There are certain things you just never expect that you need to explain to people. You shouldn’t need to tell adults not to drink shampoo, steer their cars with their feet or that, despite Kendrick Lamar’s advice, it’s not a good idea to fill your swimming pool up with liquor and then diiiiiiiiiive in it.
But sometimes common sense isn’t so common and you just have to declare things that a reasonable person wouldn’t think needs declaring. So here we are...
People who work in all areas of media, hear this and hear it well:
GEORGE FLOYD’S DEATH IS NOT FUCKING ENTERTAINMENT!
Variety reports that officials at CrimeDoor, an augmented-reality app that allows users to view recreations of true-crime scenes, discussed potential plans to feature the last moments of Floyd’s life on the app because somebody thought it was a good idea to turn police brutality, Black trauma and death into a super-fun virtual reality game.
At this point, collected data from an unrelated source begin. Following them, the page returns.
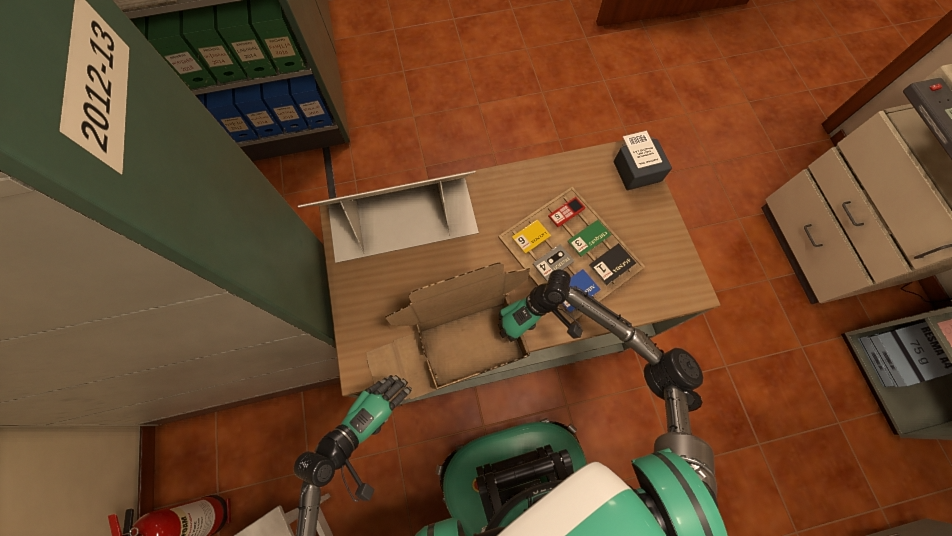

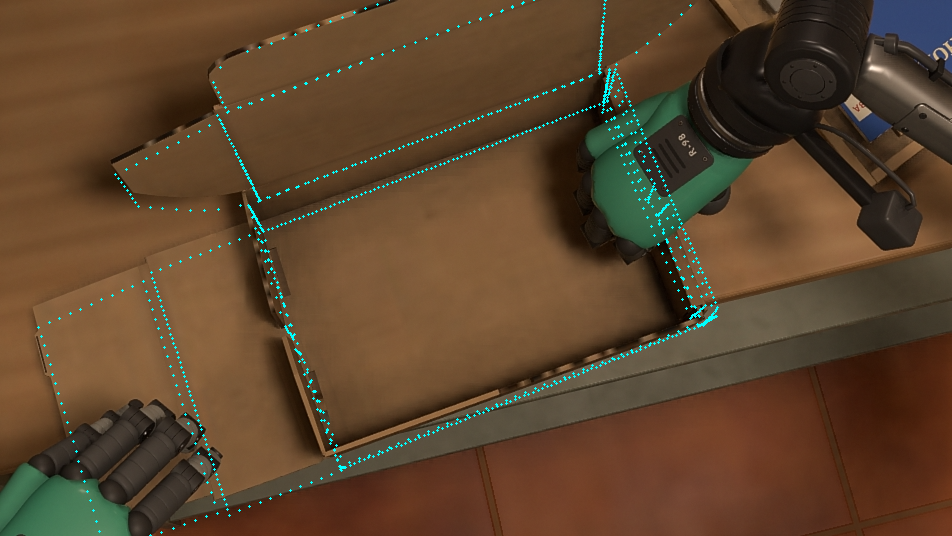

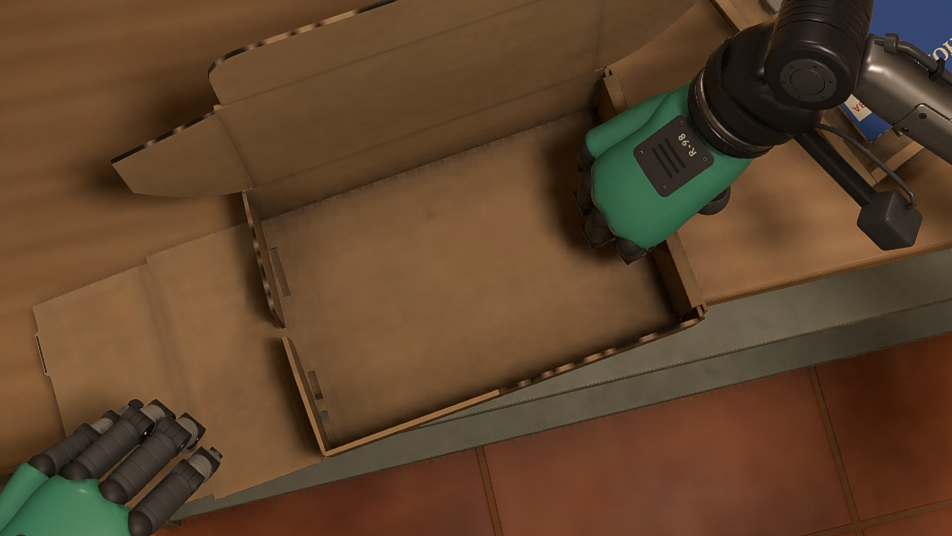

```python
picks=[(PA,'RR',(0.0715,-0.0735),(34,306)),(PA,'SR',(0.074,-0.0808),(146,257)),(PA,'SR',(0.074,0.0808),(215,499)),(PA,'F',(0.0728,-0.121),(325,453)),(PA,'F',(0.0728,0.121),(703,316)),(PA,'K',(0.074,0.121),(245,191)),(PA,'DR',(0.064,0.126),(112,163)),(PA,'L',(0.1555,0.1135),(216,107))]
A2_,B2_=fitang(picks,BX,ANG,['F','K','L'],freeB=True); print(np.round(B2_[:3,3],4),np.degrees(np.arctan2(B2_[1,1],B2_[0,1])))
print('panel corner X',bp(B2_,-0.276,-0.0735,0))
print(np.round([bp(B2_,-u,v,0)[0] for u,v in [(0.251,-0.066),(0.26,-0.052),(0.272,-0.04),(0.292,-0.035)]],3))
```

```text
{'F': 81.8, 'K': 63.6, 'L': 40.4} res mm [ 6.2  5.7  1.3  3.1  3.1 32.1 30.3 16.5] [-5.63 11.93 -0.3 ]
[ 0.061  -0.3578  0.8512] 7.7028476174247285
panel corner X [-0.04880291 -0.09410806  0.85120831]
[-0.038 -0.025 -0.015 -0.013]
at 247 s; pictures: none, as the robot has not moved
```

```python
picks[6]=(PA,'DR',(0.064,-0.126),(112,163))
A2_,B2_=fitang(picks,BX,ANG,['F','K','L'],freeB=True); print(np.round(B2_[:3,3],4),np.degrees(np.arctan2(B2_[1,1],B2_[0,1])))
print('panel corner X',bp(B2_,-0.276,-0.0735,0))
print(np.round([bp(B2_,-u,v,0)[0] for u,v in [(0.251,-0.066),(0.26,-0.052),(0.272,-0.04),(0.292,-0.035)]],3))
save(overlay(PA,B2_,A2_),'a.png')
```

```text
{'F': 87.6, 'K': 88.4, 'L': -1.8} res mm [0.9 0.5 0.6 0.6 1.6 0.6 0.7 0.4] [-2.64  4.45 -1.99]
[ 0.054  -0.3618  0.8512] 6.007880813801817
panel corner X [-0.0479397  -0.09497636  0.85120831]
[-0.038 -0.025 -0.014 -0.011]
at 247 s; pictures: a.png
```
The company’s PR agency reportedly sent a pitch to media outlets advertising the new idea to let users “experience final moments in history for the first time in-person via augmented reality.” According to the press release, people whose deaths were to be reanimated through the app include President Abraham Lincoln, Martin Luther King Jr.—which is also like...uh...no fucking thank you, sir—and Jesus Christ.
Besides, the fact that people at CrimeDoor have apparently decided that murder-porn at your fingertips is the new PlayStation, I just need to know who the hell thought it was a good idea to include Floyd with historical and biblical figures whose deaths are at least old enough that their names aren’t showing up on 21st-century protest signs and hashtags. (Although, I still think including MLK is wholly inappropriate. Seriously, what kind of white supremacist Nintendo shit are these people on? What’s next, an Emmett Till play-by-play?)
Even the words “too soon” don’t apply here because Floyd’s death is still very much a current issue. America is still in the midst of a racial awakening largely sparked by Floyd’s death. Derek Chauvin’s televised trial is dominating news feeds across the world. Yet, some techy was like: “Police violence trauma porn? There should be an app for that!”
Anyway, after the press release was exposed and the company got dragged to Hell and back, a CrimeDoor spokesperson explained to Variety that the release was “a very early and unapproved draft” of the company’s announcement and that Floyd will not be included on the app.
“While George Floyd was at one point discussed internally as a current moment that would go down in history due to the crime’s nature and societal impact, the CrimeDoor team decided that [the Floyd killing] was too sensitive and the timing did not feel right to feature it,” the spokesperson said via email. “No case profile or AR door has been created around this, and there is no plan to launch this currently.”
So basically, the people at CrimeDoor had a discussion during which a thing that should never have needed to be explained was explained.
I hope they’re also having the shampoo drinking conversation over there, because....maaaan, WTF?